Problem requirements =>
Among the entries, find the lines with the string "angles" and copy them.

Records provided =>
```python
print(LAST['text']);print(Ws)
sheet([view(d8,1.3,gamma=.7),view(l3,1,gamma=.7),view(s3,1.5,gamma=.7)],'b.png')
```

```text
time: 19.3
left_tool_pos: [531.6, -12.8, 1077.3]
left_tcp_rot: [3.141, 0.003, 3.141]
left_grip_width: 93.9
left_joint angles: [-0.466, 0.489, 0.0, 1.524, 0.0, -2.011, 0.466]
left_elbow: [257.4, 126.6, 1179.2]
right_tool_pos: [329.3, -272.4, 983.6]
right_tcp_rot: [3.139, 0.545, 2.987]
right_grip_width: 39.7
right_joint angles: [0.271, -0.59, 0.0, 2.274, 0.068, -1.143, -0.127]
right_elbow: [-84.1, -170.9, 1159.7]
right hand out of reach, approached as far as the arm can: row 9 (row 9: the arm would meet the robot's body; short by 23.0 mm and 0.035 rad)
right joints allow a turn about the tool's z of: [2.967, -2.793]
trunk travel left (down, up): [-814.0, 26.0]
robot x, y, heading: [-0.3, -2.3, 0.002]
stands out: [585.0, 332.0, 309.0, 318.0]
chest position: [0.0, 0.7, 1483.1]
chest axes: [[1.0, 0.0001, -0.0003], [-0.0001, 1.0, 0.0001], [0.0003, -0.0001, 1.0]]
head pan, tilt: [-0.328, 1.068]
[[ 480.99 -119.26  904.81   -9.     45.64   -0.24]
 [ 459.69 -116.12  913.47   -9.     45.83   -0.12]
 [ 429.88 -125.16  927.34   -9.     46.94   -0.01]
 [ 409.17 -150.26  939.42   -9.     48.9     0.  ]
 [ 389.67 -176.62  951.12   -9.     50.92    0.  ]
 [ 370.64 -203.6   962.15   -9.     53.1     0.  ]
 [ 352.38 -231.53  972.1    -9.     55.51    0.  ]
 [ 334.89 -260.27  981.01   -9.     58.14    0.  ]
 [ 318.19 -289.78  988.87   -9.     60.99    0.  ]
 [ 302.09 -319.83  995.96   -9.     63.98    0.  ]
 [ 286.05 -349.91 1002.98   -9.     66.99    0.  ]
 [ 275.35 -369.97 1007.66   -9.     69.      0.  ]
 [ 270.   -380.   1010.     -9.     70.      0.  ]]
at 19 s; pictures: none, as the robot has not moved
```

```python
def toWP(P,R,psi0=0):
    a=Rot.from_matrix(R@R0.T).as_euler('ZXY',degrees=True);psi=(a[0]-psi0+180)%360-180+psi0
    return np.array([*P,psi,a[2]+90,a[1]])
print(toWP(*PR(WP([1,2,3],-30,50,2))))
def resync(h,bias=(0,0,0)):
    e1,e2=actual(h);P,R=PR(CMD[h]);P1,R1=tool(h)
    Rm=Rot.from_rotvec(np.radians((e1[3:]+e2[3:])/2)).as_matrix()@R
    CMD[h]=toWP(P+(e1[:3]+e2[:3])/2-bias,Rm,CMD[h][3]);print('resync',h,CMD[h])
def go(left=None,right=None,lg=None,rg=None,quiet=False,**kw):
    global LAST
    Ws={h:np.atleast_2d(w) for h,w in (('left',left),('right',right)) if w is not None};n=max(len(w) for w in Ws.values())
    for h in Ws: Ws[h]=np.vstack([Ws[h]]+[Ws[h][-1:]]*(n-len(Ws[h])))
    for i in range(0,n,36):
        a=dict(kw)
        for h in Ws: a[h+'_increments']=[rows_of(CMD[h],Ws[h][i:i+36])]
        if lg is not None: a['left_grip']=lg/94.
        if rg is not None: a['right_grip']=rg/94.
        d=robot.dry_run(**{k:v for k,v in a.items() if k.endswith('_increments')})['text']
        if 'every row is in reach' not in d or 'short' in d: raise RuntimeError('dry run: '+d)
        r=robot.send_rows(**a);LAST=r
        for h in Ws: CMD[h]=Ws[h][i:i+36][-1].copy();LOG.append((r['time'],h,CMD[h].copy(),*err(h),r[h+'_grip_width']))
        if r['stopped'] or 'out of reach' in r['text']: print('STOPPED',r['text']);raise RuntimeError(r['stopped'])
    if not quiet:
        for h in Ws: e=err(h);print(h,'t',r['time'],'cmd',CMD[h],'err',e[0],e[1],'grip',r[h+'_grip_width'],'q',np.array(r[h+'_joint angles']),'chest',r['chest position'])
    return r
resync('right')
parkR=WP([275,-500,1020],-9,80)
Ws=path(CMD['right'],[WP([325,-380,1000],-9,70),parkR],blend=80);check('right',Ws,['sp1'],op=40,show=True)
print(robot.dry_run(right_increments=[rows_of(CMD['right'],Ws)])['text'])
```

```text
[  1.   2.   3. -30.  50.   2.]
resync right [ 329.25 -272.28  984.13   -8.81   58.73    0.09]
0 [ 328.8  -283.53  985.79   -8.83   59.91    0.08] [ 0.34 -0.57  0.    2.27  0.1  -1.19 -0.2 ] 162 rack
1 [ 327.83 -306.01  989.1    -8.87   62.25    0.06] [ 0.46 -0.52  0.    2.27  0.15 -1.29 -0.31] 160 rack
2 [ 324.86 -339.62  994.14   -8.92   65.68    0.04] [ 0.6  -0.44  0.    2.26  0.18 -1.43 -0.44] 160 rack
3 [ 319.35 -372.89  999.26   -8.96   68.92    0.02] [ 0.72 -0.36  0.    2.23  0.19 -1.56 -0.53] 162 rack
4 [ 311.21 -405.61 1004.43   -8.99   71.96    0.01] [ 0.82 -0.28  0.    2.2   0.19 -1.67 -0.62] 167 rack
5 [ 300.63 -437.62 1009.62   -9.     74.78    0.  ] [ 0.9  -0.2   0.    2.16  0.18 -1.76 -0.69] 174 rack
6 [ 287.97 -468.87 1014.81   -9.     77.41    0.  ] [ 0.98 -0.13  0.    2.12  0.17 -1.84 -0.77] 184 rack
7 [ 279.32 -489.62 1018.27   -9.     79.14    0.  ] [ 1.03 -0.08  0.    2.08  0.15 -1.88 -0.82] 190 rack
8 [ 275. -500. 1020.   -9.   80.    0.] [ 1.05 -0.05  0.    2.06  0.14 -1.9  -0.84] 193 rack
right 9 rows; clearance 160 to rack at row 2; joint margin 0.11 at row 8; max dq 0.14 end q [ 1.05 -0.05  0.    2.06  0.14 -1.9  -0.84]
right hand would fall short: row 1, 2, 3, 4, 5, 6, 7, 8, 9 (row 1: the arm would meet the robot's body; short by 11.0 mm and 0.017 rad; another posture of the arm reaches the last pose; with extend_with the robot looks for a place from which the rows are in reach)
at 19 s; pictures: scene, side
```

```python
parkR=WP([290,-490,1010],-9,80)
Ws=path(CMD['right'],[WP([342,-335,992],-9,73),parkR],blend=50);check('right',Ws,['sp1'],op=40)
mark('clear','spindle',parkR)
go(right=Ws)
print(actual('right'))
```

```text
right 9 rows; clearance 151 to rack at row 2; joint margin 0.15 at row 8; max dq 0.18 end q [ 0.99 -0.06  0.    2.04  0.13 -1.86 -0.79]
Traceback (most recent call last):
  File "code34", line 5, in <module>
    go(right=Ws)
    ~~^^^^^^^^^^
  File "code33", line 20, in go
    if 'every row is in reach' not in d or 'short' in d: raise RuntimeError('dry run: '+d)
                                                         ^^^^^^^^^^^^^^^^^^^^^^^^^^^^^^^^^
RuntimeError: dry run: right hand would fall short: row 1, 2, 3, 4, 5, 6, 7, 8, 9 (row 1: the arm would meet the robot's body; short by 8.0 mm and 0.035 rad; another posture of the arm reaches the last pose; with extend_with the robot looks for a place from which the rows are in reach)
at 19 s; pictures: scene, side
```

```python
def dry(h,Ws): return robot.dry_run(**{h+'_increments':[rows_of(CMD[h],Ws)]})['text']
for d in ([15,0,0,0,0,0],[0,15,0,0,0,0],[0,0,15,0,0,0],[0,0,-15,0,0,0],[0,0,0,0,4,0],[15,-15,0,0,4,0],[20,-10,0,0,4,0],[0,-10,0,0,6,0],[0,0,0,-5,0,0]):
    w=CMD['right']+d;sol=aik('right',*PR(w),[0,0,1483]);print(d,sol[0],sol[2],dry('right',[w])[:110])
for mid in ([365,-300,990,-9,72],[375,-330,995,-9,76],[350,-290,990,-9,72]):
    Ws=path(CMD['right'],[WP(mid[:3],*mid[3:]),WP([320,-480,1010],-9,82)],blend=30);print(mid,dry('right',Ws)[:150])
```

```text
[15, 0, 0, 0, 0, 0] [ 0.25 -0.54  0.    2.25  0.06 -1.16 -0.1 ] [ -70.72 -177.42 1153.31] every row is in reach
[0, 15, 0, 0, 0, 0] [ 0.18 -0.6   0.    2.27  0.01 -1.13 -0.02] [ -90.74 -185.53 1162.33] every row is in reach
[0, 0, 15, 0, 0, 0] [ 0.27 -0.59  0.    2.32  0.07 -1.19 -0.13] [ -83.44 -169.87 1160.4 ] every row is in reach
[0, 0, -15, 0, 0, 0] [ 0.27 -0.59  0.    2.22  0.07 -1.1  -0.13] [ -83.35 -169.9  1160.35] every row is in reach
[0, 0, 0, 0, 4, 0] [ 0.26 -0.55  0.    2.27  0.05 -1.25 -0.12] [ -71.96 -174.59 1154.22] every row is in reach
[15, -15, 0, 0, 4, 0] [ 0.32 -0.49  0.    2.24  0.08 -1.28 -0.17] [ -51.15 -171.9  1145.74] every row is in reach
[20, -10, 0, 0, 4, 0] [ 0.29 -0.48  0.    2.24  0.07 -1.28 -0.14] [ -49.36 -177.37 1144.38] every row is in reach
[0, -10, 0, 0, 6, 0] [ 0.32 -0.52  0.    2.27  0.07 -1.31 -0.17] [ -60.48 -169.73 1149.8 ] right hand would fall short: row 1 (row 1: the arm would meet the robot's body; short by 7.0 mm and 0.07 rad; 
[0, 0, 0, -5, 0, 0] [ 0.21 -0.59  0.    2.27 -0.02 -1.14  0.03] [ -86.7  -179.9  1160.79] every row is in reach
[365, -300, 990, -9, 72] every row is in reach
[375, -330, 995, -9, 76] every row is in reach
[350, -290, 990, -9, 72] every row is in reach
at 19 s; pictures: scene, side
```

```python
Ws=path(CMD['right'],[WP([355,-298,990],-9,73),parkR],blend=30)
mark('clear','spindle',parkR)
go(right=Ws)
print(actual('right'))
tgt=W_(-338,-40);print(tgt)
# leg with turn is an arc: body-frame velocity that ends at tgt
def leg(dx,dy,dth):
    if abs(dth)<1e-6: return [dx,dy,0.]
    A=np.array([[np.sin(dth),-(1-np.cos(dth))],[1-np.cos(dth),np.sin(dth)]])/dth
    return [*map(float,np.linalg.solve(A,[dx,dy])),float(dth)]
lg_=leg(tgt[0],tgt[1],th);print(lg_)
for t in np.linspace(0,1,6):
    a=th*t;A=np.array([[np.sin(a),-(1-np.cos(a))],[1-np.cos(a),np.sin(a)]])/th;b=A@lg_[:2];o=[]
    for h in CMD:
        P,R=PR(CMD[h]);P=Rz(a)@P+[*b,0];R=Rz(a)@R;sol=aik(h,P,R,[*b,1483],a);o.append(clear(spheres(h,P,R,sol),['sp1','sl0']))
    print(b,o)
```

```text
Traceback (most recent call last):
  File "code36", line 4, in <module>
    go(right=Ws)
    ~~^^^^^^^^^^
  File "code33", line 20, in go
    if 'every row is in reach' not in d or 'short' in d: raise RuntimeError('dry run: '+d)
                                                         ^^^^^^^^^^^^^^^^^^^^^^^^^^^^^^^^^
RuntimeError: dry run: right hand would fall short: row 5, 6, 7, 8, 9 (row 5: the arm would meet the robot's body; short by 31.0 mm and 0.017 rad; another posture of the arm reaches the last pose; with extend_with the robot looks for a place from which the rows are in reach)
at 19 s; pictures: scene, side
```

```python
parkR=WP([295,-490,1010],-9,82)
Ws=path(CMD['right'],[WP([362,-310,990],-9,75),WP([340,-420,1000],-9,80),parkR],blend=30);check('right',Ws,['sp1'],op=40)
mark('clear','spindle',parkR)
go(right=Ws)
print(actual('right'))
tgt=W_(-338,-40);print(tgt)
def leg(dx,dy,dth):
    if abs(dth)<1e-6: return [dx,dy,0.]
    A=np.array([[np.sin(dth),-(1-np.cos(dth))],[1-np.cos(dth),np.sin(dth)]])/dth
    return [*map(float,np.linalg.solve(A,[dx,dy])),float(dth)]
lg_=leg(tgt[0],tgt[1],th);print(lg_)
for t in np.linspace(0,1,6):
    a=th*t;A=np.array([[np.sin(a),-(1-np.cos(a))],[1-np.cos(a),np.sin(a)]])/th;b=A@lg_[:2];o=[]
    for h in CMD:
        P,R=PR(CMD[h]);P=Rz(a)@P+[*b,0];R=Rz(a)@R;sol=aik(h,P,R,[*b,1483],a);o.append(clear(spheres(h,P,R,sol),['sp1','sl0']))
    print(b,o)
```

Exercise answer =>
left_joint angles: [-0.466, 0.489, 0.0, 1.524, 0.0, -2.011, 0.466]
right_joint angles: [0.271, -0.59, 0.0, 2.274, 0.068, -1.143, -0.127]
        for h in Ws: e=err(h);print(h,'t',r['time'],'cmd',CMD[h],'err',e[0],e[1],'grip',r[h+'_grip_width'],'q',np.array(r[h+'_joint angles']),'chest',r['chest position'])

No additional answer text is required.